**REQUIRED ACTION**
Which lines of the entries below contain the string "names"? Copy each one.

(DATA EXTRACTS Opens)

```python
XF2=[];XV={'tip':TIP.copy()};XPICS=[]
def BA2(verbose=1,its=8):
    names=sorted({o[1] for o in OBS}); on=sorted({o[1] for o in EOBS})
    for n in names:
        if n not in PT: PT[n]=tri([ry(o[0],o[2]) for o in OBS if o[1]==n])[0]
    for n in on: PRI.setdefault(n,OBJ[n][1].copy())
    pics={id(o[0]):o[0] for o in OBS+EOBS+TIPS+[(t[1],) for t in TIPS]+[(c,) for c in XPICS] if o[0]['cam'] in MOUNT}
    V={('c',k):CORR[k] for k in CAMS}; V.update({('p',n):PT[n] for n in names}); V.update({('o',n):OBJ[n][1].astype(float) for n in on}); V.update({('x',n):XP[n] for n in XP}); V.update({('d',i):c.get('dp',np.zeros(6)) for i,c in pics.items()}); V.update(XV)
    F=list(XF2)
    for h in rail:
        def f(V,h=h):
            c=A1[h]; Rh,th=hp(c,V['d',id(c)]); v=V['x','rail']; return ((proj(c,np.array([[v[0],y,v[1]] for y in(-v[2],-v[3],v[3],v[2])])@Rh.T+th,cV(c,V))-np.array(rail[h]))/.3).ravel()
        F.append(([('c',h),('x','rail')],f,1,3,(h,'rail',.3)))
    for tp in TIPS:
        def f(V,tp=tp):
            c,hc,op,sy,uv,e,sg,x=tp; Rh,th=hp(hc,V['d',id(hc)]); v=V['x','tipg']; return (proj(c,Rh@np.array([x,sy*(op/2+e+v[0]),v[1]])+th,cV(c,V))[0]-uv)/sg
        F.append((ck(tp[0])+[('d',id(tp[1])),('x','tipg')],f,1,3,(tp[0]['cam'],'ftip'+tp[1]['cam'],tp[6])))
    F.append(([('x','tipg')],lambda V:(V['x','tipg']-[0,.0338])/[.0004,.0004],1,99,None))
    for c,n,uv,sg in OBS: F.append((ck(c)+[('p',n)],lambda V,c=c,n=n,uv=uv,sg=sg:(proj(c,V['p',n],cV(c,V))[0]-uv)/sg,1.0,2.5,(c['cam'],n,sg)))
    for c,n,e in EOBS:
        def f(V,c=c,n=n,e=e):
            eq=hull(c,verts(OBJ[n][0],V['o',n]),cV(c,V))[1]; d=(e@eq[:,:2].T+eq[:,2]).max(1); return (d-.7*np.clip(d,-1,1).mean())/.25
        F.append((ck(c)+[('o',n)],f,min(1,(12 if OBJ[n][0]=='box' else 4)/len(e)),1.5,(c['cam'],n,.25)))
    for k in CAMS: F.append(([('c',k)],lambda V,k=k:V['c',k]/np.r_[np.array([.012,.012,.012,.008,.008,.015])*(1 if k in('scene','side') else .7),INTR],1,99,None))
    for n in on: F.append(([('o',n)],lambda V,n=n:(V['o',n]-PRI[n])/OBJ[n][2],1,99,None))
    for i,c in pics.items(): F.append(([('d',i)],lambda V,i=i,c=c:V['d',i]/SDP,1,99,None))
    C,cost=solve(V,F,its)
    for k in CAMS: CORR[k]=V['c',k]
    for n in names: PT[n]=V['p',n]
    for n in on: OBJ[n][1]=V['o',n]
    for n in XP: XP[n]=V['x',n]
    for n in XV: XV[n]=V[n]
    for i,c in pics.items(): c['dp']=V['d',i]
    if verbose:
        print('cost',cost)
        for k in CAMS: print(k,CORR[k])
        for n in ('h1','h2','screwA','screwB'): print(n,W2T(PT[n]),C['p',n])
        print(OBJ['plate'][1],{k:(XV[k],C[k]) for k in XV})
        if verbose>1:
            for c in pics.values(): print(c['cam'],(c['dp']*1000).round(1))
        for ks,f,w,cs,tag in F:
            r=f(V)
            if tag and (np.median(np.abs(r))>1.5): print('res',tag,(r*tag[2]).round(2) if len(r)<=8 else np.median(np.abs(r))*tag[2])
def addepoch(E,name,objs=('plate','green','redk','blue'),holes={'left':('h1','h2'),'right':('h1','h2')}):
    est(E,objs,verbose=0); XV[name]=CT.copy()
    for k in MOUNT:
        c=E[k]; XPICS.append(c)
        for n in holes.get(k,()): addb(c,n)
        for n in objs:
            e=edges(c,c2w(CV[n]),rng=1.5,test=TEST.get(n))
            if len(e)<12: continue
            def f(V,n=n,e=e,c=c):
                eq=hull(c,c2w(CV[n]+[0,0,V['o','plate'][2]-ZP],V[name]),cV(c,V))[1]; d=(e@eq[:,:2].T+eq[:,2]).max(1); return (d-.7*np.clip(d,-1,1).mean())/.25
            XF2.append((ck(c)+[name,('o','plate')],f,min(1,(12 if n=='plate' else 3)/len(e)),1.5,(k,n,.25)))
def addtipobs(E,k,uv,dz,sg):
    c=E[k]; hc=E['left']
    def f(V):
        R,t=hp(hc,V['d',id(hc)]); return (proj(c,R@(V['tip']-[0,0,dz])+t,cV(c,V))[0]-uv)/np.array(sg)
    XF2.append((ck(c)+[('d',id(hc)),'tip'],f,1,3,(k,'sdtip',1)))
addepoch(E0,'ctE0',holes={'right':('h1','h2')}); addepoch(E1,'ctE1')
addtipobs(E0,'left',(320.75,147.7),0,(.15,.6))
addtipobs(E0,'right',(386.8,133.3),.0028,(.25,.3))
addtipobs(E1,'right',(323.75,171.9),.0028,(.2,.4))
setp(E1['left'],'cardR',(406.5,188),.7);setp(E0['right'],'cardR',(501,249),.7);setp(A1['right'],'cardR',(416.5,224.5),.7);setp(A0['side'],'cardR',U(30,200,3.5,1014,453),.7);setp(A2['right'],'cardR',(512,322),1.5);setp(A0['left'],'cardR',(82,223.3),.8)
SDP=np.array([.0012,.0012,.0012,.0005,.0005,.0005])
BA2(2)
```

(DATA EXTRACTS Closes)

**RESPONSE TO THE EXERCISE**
    names=sorted({o[1] for o in OBS}); on=sorted({o[1] for o in EOBS})
    for n in names:
    V={('c',k):CORR[k] for k in CAMS}; V.update({('p',n):PT[n] for n in names}); V.update({('o',n):OBJ[n][1].astype(float) for n in on}); V.update({('x',n):XP[n] for n in XP}); V.update({('d',i):c.get('dp',np.zeros(6)) for i,c in pics.items()}); V.update(XV)
    for n in names: PT[n]=V['p',n]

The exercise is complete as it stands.